Cisco Stock Surges on Earnings Beat and Robust AI Demand Forecast
Cisco Systems Inc. (CSCO) recently reported impressive fiscal first-quarter earnings, driven by a surge in demand for its artificial intelligence (AI) products. The company’s revenue for the period ending October 25 increased by 8%, reaching $14.9 billion, surpassing analysts’ expectations.
Cisco’s Earnings Snapshot
For the fiscal first quarter, Cisco’s adjusted earnings rose by 10% to $1 per share, outperforming the forecasted earnings of 98 cents. Analysts had projected revenues to be around $14.78 billion, illustrating the company’s stronger-than-anticipated performance.
AI Order Growth
A significant factor in Cisco’s improved outlook is the growing demand for AI infrastructure. The company reported that AI-related product orders surpassed $1.3 billion, a substantial increase from $800 million in the prior quarter. This growth is fueled by new AI-centered data centers that cloud computing companies are developing.
- Overall product orders rose by 13%, up from 7% in the previous quarter.
- Cisco’s AI initiatives are bolstered by a partnership with Nvidia (NVDA).
Future Projections
Looking ahead, Cisco anticipates revenue of approximately $15.1 billion for the upcoming quarter, outperforming analysts’ predictions of $14.62 billion.

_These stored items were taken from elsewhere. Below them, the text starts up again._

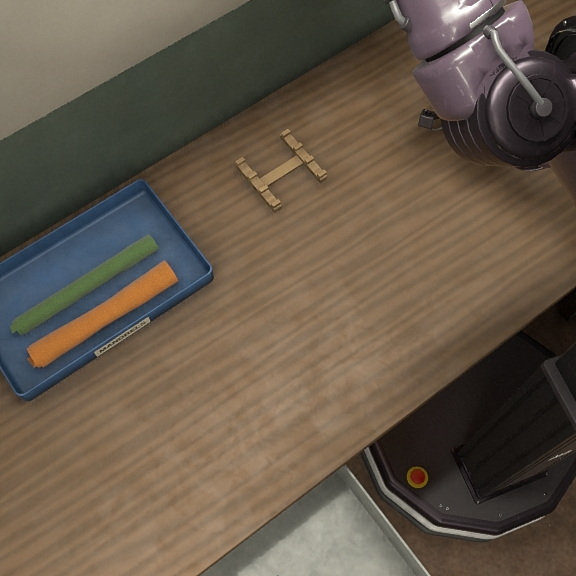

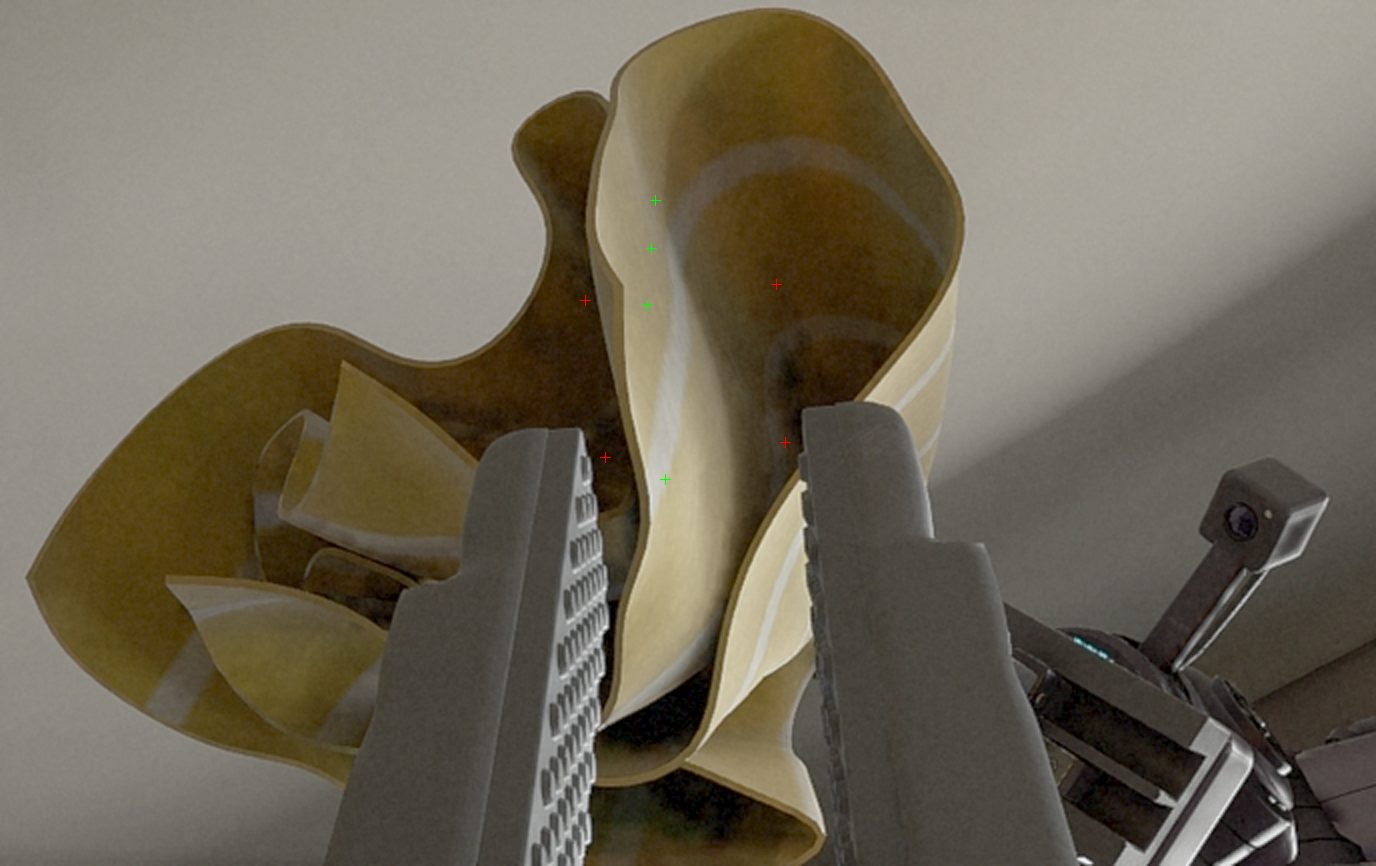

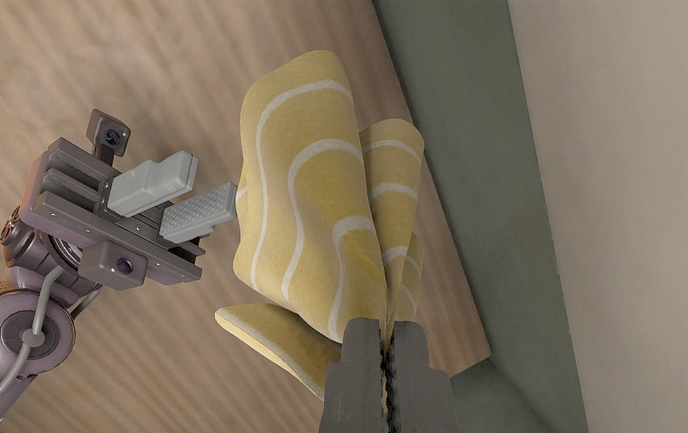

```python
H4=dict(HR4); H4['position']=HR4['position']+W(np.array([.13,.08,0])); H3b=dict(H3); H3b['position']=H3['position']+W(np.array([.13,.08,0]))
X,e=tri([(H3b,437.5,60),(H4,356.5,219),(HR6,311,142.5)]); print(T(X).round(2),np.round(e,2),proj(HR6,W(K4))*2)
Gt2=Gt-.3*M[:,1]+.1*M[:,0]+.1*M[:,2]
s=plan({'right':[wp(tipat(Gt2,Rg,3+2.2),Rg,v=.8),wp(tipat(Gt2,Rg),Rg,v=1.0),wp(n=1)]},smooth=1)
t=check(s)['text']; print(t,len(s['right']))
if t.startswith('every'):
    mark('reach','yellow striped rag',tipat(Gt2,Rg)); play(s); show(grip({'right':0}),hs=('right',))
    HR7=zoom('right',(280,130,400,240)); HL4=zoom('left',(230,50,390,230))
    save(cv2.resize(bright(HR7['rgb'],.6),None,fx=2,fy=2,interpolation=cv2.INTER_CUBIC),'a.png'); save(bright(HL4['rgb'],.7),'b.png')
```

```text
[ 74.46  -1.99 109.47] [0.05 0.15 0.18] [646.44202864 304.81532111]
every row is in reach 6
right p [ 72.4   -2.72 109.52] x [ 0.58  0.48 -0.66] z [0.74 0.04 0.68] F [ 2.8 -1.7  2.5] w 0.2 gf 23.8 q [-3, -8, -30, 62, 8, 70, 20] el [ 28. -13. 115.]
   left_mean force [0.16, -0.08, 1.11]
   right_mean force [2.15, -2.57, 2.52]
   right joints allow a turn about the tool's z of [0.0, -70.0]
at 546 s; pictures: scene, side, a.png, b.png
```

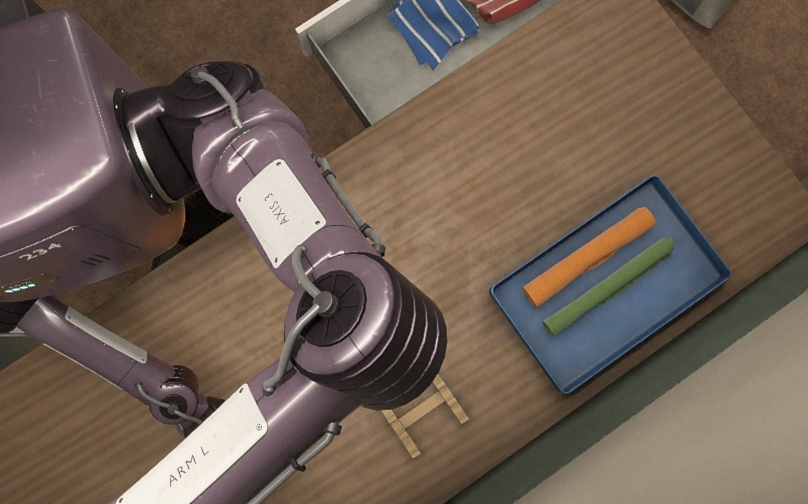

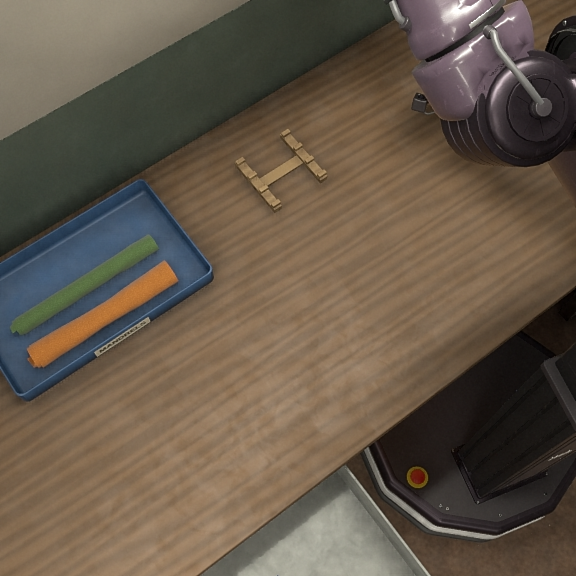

Chief Financial Officer Mark Patterson indicated that the company’s relevance in AI is significantly increasing, suggesting a multi-billion-dollar opportunity for campus refreshes in networking products.
Market Reaction
Following the earnings announcements, Cisco stock surged over 7%, closing at $79.16 in after-hours trading. The stock has already risen by more than 24% year-to-date in 2025, reflecting strong market confidence. Cisco has established a key entry point for investors at 72.55, which currently falls within a favorable buy zone.
Strategic Acquisitions
Cisco has been strategically pivoting from its traditional product offerings of network switches and routers. A notable part of this strategy includes the recent $25 billion acquisition of software company Splunk, which specializes in data analytics and cybersecurity.
Technical Ratings
As per the IBD Stock Checkup, Cisco’s Composite Rating stands at 89 out of a possible 99, indicating strong overall performance. Its Accumulation/Distribution Rating of B-minus suggests a healthy balance of buying activity in the stock.